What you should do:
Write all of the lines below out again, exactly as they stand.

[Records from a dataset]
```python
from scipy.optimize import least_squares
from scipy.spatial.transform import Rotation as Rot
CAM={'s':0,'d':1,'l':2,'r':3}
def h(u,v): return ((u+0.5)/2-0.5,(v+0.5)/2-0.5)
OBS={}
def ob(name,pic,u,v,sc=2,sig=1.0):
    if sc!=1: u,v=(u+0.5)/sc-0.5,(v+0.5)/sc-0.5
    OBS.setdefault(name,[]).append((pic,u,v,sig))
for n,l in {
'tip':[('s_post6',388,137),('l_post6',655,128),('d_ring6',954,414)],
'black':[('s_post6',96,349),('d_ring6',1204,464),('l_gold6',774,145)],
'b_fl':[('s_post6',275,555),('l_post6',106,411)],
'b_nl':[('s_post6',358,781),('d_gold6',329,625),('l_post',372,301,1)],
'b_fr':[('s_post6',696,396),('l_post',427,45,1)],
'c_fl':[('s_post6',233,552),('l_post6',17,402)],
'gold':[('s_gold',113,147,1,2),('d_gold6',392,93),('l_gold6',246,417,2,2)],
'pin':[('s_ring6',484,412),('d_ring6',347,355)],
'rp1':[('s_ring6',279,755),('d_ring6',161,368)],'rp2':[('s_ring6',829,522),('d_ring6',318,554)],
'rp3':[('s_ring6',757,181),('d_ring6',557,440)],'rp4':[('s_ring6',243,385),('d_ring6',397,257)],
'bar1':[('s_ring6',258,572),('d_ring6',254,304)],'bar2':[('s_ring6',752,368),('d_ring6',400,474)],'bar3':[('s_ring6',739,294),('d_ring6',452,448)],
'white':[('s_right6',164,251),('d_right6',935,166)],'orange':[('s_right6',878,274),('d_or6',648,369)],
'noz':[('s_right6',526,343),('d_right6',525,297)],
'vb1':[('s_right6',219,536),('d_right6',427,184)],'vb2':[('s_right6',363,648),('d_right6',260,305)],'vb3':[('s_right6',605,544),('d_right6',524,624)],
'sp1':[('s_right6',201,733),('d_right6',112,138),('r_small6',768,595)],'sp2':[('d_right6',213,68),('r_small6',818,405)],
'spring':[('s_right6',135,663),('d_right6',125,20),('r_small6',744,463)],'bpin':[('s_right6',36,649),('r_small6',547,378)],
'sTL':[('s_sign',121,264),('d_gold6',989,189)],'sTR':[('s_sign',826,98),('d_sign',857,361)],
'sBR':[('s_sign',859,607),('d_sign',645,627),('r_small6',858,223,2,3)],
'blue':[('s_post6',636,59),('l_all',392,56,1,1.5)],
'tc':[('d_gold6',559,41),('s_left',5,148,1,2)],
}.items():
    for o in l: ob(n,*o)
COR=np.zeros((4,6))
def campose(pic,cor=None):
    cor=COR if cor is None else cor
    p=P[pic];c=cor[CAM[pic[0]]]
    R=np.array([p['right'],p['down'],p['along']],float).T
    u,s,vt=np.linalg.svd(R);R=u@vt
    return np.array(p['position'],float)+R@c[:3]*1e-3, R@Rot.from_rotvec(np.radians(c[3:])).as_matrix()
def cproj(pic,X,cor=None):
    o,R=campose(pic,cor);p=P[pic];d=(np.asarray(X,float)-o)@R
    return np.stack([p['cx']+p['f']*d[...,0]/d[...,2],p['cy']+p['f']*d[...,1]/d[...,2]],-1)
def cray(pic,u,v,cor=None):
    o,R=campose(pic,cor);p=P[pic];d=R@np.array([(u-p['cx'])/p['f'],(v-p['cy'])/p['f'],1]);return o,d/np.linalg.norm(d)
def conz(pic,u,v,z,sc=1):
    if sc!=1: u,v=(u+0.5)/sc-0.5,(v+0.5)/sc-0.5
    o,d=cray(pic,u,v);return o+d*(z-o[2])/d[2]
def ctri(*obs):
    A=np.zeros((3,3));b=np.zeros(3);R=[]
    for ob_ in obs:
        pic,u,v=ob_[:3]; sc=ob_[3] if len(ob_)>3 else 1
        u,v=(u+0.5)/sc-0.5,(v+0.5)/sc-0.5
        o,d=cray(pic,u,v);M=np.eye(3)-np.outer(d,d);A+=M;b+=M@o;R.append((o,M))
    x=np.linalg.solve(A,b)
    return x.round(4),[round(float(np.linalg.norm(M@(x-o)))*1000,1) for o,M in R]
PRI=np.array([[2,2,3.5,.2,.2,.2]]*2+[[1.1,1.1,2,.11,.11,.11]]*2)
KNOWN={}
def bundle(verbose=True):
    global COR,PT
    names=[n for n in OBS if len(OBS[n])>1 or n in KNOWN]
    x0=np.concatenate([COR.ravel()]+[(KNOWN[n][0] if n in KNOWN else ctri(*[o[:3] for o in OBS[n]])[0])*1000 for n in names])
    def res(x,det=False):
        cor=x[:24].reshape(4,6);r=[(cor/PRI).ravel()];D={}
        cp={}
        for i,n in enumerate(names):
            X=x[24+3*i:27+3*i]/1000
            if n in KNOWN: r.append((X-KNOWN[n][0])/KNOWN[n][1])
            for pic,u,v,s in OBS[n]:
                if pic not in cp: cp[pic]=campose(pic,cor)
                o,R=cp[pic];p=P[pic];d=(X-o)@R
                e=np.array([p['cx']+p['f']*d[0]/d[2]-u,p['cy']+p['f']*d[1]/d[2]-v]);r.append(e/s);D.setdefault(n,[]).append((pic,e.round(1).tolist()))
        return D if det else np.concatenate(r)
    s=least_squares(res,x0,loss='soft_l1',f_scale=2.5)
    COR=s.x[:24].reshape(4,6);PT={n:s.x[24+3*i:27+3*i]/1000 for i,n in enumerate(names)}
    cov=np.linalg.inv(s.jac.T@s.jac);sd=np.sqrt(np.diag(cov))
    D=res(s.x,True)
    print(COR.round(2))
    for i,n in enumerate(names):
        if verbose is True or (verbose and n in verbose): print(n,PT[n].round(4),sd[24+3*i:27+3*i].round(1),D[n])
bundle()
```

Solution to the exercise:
```python
from scipy.optimize import least_squares
from scipy.spatial.transform import Rotation as Rot
CAM={'s':0,'d':1,'l':2,'r':3}
def h(u,v): return ((u+0.5)/2-0.5,(v+0.5)/2-0.5)
OBS={}
def ob(name,pic,u,v,sc=2,sig=1.0):
    if sc!=1: u,v=(u+0.5)/sc-0.5,(v+0.5)/sc-0.5
    OBS.setdefault(name,[]).append((pic,u,v,sig))
for n,l in {
'tip':[('s_post6',388,137),('l_post6',655,128),('d_ring6',954,414)],
'black':[('s_post6',96,349),('d_ring6',1204,464),('l_gold6',774,145)],
'b_fl':[('s_post6',275,555),('l_post6',106,411)],
'b_nl':[('s_post6',358,781),('d_gold6',329,625),('l_post',372,301,1)],
'b_fr':[('s_post6',696,396),('l_post',427,45,1)],
'c_fl':[('s_post6',233,552),('l_post6',17,402)],
'gold':[('s_gold',113,147,1,2),('d_gold6',392,93),('l_gold6',246,417,2,2)],
'pin':[('s_ring6',484,412),('d_ring6',347,355)],
'rp1':[('s_ring6',279,755),('d_ring6',161,368)],'rp2':[('s_ring6',829,522),('d_ring6',318,554)],
'rp3':[('s_ring6',757,181),('d_ring6',557,440)],'rp4':[('s_ring6',243,385),('d_ring6',397,257)],
'bar1':[('s_ring6',258,572),('d_ring6',254,304)],'bar2':[('s_ring6',752,368),('d_ring6',400,474)],'bar3':[('s_ring6',739,294),('d_ring6',452,448)],
'white':[('s_right6',164,251),('d_right6',935,166)],'orange':[('s_right6',878,274),('d_or6',648,369)],
'noz':[('s_right6',526,343),('d_right6',525,297)],
'vb1':[('s_right6',219,536),('d_right6',427,184)],'vb2':[('s_right6',363,648),('d_right6',260,305)],'vb3':[('s_right6',605,544),('d_right6',524,624)],
'sp1':[('s_right6',201,733),('d_right6',112,138),('r_small6',768,595)],'sp2':[('d_right6',213,68),('r_small6',818,405)],
'spring':[('s_right6',135,663),('d_right6',125,20),('r_small6',744,463)],'bpin':[('s_right6',36,649),('r_small6',547,378)],
'sTL':[('s_sign',121,264),('d_gold6',989,189)],'sTR':[('s_sign',826,98),('d_sign',857,361)],
'sBR':[('s_sign',859,607),('d_sign',645,627),('r_small6',858,223,2,3)],
'blue':[('s_post6',636,59),('l_all',392,56,1,1.5)],
'tc':[('d_gold6',559,41),('s_left',5,148,1,2)],
}.items():
    for o in l: ob(n,*o)
COR=np.zeros((4,6))
def campose(pic,cor=None):
    cor=COR if cor is None else cor
    p=P[pic];c=cor[CAM[pic[0]]]
    R=np.array([p['right'],p['down'],p['along']],float).T
    u,s,vt=np.linalg.svd(R);R=u@vt
    return np.array(p['position'],float)+R@c[:3]*1e-3, R@Rot.from_rotvec(np.radians(c[3:])).as_matrix()
def cproj(pic,X,cor=None):
    o,R=campose(pic,cor);p=P[pic];d=(np.asarray(X,float)-o)@R
    return np.stack([p['cx']+p['f']*d[...,0]/d[...,2],p['cy']+p['f']*d[...,1]/d[...,2]],-1)
def cray(pic,u,v,cor=None):
    o,R=campose(pic,cor);p=P[pic];d=R@np.array([(u-p['cx'])/p['f'],(v-p['cy'])/p['f'],1]);return o,d/np.linalg.norm(d)
def conz(pic,u,v,z,sc=1):
    if sc!=1: u,v=(u+0.5)/sc-0.5,(v+0.5)/sc-0.5
    o,d=cray(pic,u,v);return o+d*(z-o[2])/d[2]
def ctri(*obs):
    A=np.zeros((3,3));b=np.zeros(3);R=[]
    for ob_ in obs:
        pic,u,v=ob_[:3]; sc=ob_[3] if len(ob_)>3 else 1
        u,v=(u+0.5)/sc-0.5,(v+0.5)/sc-0.5
        o,d=cray(pic,u,v);M=np.eye(3)-np.outer(d,d);A+=M;b+=M@o;R.append((o,M))
    x=np.linalg.solve(A,b)
    return x.round(4),[round(float(np.linalg.norm(M@(x-o)))*1000,1) for o,M in R]
PRI=np.array([[2,2,3.5,.2,.2,.2]]*2+[[1.1,1.1,2,.11,.11,.11]]*2)
KNOWN={}
def bundle(verbose=True):
    global COR,PT
    names=[n for n in OBS if len(OBS[n])>1 or n in KNOWN]
    x0=np.concatenate([COR.ravel()]+[(KNOWN[n][0] if n in KNOWN else ctri(*[o[:3] for o in OBS[n]])[0])*1000 for n in names])
    def res(x,det=False):
        cor=x[:24].reshape(4,6);r=[(cor/PRI).ravel()];D={}
        cp={}
        for i,n in enumerate(names):
            X=x[24+3*i:27+3*i]/1000
            if n in KNOWN: r.append((X-KNOWN[n][0])/KNOWN[n][1])
            for pic,u,v,s in OBS[n]:
                if pic not in cp: cp[pic]=campose(pic,cor)
                o,R=cp[pic];p=P[pic];d=(X-o)@R
                e=np.array([p['cx']+p['f']*d[0]/d[2]-u,p['cy']+p['f']*d[1]/d[2]-v]);r.append(e/s);D.setdefault(n,[]).append((pic,e.round(1).tolist()))
        return D if det else np.concatenate(r)
    s=least_squares(res,x0,loss='soft_l1',f_scale=2.5)
    COR=s.x[:24].reshape(4,6);PT={n:s.x[24+3*i:27+3*i]/1000 for i,n in enumerate(names)}
    cov=np.linalg.inv(s.jac.T@s.jac);sd=np.sqrt(np.diag(cov))
    D=res(s.x,True)
    print(COR.round(2))
    for i,n in enumerate(names):
        if verbose is True or (verbose and n in verbose): print(n,PT[n].round(4),sd[24+3*i:27+3*i].round(1),D[n])
bundle()
```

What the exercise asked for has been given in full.